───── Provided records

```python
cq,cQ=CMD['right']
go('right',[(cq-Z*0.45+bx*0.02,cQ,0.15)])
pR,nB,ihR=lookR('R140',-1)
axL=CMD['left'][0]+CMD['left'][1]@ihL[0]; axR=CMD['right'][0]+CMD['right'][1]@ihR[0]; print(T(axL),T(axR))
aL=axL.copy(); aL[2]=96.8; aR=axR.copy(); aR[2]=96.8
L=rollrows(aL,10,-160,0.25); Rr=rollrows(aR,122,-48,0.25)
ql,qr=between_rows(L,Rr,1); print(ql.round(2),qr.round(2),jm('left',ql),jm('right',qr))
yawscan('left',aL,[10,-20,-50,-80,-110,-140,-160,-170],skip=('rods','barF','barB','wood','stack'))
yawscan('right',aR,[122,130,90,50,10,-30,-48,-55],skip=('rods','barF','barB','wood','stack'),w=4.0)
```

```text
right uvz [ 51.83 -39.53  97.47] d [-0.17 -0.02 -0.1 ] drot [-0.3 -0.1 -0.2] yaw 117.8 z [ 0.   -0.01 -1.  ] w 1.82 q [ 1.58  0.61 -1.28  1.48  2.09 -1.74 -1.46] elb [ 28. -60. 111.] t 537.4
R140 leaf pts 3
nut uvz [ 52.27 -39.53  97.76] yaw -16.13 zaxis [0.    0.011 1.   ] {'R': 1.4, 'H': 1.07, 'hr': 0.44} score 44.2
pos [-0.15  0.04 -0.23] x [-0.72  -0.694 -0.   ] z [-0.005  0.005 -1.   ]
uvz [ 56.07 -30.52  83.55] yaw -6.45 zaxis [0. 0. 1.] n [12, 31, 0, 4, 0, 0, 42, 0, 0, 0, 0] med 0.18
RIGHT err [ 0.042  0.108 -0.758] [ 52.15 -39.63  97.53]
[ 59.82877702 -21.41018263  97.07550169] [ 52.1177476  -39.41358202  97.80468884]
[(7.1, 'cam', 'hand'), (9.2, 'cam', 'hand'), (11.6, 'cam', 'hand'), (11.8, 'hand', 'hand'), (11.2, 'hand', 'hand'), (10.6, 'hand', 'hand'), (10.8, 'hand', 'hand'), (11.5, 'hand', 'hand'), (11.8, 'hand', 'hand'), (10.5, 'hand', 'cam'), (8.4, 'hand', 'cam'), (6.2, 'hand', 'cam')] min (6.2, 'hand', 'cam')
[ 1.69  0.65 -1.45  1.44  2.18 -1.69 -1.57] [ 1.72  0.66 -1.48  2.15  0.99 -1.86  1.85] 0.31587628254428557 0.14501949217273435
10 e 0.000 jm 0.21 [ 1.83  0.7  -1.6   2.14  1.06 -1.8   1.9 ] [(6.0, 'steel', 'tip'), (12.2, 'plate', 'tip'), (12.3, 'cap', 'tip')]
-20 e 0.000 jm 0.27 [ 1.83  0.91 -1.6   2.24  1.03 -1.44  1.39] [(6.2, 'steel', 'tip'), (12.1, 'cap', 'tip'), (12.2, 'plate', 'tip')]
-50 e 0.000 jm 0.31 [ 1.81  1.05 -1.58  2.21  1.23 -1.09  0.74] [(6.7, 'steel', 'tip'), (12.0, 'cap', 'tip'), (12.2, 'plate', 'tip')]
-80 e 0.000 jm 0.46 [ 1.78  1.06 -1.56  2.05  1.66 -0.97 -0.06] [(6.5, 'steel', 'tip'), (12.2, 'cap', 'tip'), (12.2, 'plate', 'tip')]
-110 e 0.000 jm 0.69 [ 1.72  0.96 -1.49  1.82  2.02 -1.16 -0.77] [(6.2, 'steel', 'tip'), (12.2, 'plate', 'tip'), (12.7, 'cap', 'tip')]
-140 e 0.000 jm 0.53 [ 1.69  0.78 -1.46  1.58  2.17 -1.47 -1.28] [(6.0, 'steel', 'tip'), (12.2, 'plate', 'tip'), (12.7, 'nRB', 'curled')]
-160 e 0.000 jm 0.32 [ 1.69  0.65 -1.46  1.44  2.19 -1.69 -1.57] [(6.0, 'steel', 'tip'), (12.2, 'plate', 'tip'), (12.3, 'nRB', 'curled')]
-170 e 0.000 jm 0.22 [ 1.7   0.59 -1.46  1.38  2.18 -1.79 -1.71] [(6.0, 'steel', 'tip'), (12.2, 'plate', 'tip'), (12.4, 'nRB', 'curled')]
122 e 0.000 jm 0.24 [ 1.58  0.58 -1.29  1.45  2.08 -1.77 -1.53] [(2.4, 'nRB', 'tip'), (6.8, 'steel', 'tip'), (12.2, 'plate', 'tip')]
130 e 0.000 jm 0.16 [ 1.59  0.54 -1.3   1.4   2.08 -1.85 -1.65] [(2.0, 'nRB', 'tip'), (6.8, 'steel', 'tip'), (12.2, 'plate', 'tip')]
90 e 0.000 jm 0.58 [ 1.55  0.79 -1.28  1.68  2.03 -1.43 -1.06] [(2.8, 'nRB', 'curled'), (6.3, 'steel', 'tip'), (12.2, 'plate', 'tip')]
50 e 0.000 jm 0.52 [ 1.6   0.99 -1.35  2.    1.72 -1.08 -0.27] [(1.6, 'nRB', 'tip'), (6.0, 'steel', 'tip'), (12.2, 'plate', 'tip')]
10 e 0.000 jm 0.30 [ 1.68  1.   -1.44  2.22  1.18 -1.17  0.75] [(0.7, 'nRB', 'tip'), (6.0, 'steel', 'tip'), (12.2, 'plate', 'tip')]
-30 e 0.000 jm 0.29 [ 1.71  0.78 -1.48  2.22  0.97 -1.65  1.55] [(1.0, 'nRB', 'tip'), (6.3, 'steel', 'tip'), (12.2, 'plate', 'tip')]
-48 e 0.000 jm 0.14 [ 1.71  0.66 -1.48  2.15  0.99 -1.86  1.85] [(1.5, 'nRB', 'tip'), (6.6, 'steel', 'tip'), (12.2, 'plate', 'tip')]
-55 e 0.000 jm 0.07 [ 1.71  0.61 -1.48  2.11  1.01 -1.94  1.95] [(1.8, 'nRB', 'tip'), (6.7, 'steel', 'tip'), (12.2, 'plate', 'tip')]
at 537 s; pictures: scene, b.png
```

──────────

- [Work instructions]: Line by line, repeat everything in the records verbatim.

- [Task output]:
```python
cq,cQ=CMD['right']
go('right',[(cq-Z*0.45+bx*0.02,cQ,0.15)])
pR,nB,ihR=lookR('R140',-1)
axL=CMD['left'][0]+CMD['left'][1]@ihL[0]; axR=CMD['right'][0]+CMD['right'][1]@ihR[0]; print(T(axL),T(axR))
aL=axL.copy(); aL[2]=96.8; aR=axR.copy(); aR[2]=96.8
L=rollrows(aL,10,-160,0.25); Rr=rollrows(aR,122,-48,0.25)
ql,qr=between_rows(L,Rr,1); print(ql.round(2),qr.round(2),jm('left',ql),jm('right',qr))
yawscan('left',aL,[10,-20,-50,-80,-110,-140,-160,-170],skip=('rods','barF','barB','wood','stack'))
yawscan('right',aR,[122,130,90,50,10,-30,-48,-55],skip=('rods','barF','barB','wood','stack'),w=4.0)
```

```text
right uvz [ 51.83 -39.53  97.47] d [-0.17 -0.02 -0.1 ] drot [-0.3 -0.1 -0.2] yaw 117.8 z [ 0.   -0.01 -1.  ] w 1.82 q [ 1.58  0.61 -1.28  1.48  2.09 -1.74 -1.46] elb [ 28. -60. 111.] t 537.4
R140 leaf pts 3
nut uvz [ 52.27 -39.53  97.76] yaw -16.13 zaxis [0.    0.011 1.   ] {'R': 1.4, 'H': 1.07, 'hr': 0.44} score 44.2
pos [-0.15  0.04 -0.23] x [-0.72  -0.694 -0.   ] z [-0.005  0.005 -1.   ]
uvz [ 56.07 -30.52  83.55] yaw -6.45 zaxis [0. 0. 1.] n [12, 31, 0, 4, 0, 0, 42, 0, 0, 0, 0] med 0.18
RIGHT err [ 0.042  0.108 -0.758] [ 52.15 -39.63  97.53]
[ 59.82877702 -21.41018263  97.07550169] [ 52.1177476  -39.41358202  97.80468884]
[(7.1, 'cam', 'hand'), (9.2, 'cam', 'hand'), (11.6, 'cam', 'hand'), (11.8, 'hand', 'hand'), (11.2, 'hand', 'hand'), (10.6, 'hand', 'hand'), (10.8, 'hand', 'hand'), (11.5, 'hand', 'hand'), (11.8, 'hand', 'hand'), (10.5, 'hand', 'cam'), (8.4, 'hand', 'cam'), (6.2, 'hand', 'cam')] min (6.2, 'hand', 'cam')
[ 1.69  0.65 -1.45  1.44  2.18 -1.69 -1.57] [ 1.72  0.66 -1.48  2.15  0.99 -1.86  1.85] 0.31587628254428557 0.14501949217273435
10 e 0.000 jm 0.21 [ 1.83  0.7  -1.6   2.14  1.06 -1.8   1.9 ] [(6.0, 'steel', 'tip'), (12.2, 'plate', 'tip'), (12.3, 'cap', 'tip')]
-20 e 0.000 jm 0.27 [ 1.83  0.91 -1.6   2.24  1.03 -1.44  1.39] [(6.2, 'steel', 'tip'), (12.1, 'cap', 'tip'), (12.2, 'plate', 'tip')]
-50 e 0.000 jm 0.31 [ 1.81  1.05 -1.58  2.21  1.23 -1.09  0.74] [(6.7, 'steel', 'tip'), (12.0, 'cap', 'tip'), (12.2, 'plate', 'tip')]
-80 e 0.000 jm 0.46 [ 1.78  1.06 -1.56  2.05  1.66 -0.97 -0.06] [(6.5, 'steel', 'tip'), (12.2, 'cap', 'tip'), (12.2, 'plate', 'tip')]
-110 e 0.000 jm 0.69 [ 1.72  0.96 -1.49  1.82  2.02 -1.16 -0.77] [(6.2, 'steel', 'tip'), (12.2, 'plate', 'tip'), (12.7, 'cap', 'tip')]
-140 e 0.000 jm 0.53 [ 1.69  0.78 -1.46  1.58  2.17 -1.47 -1.28] [(6.0, 'steel', 'tip'), (12.2, 'plate', 'tip'), (12.7, 'nRB', 'curled')]
-160 e 0.000 jm 0.32 [ 1.69  0.65 -1.46  1.44  2.19 -1.69 -1.57] [(6.0, 'steel', 'tip'), (12.2, 'plate', 'tip'), (12.3, 'nRB', 'curled')]
-170 e 0.000 jm 0.22 [ 1.7   0.59 -1.46  1.38  2.18 -1.79 -1.71] [(6.0, 'steel', 'tip'), (12.2, 'plate', 'tip'), (12.4, 'nRB', 'curled')]
122 e 0.000 jm 0.24 [ 1.58  0.58 -1.29  1.45  2.08 -1.77 -1.53] [(2.4, 'nRB', 'tip'), (6.8, 'steel', 'tip'), (12.2, 'plate', 'tip')]
130 e 0.000 jm 0.16 [ 1.59  0.54 -1.3   1.4   2.08 -1.85 -1.65] [(2.0, 'nRB', 'tip'), (6.8, 'steel', 'tip'), (12.2, 'plate', 'tip')]
90 e 0.000 jm 0.58 [ 1.55  0.79 -1.28  1.68  2.03 -1.43 -1.06] [(2.8, 'nRB', 'curled'), (6.3, 'steel', 'tip'), (12.2, 'plate', 'tip')]
50 e 0.000 jm 0.52 [ 1.6   0.99 -1.35  2.    1.72 -1.08 -0.27] [(1.6, 'nRB', 'tip'), (6.0, 'steel', 'tip'), (12.2, 'plate', 'tip')]
10 e 0.000 jm 0.30 [ 1.68  1.   -1.44  2.22  1.18 -1.17  0.75] [(0.7, 'nRB', 'tip'), (6.0, 'steel', 'tip'), (12.2, 'plate', 'tip')]
-30 e 0.000 jm 0.29 [ 1.71  0.78 -1.48  2.22  0.97 -1.65  1.55] [(1.0, 'nRB', 'tip'), (6.3, 'steel', 'tip'), (12.2, 'plate', 'tip')]
-48 e 0.000 jm 0.14 [ 1.71  0.66 -1.48  2.15  0.99 -1.86  1.85] [(1.5, 'nRB', 'tip'), (6.6, 'steel', 'tip'), (12.2, 'plate', 'tip')]
-55 e 0.000 jm 0.07 [ 1.71  0.61 -1.48  2.11  1.01 -1.94  1.95] [(1.8, 'nRB', 'tip'), (6.7, 'steel', 'tip'), (12.2, 'plate', 'tip')]
at 537 s; pictures: scene, b.png
```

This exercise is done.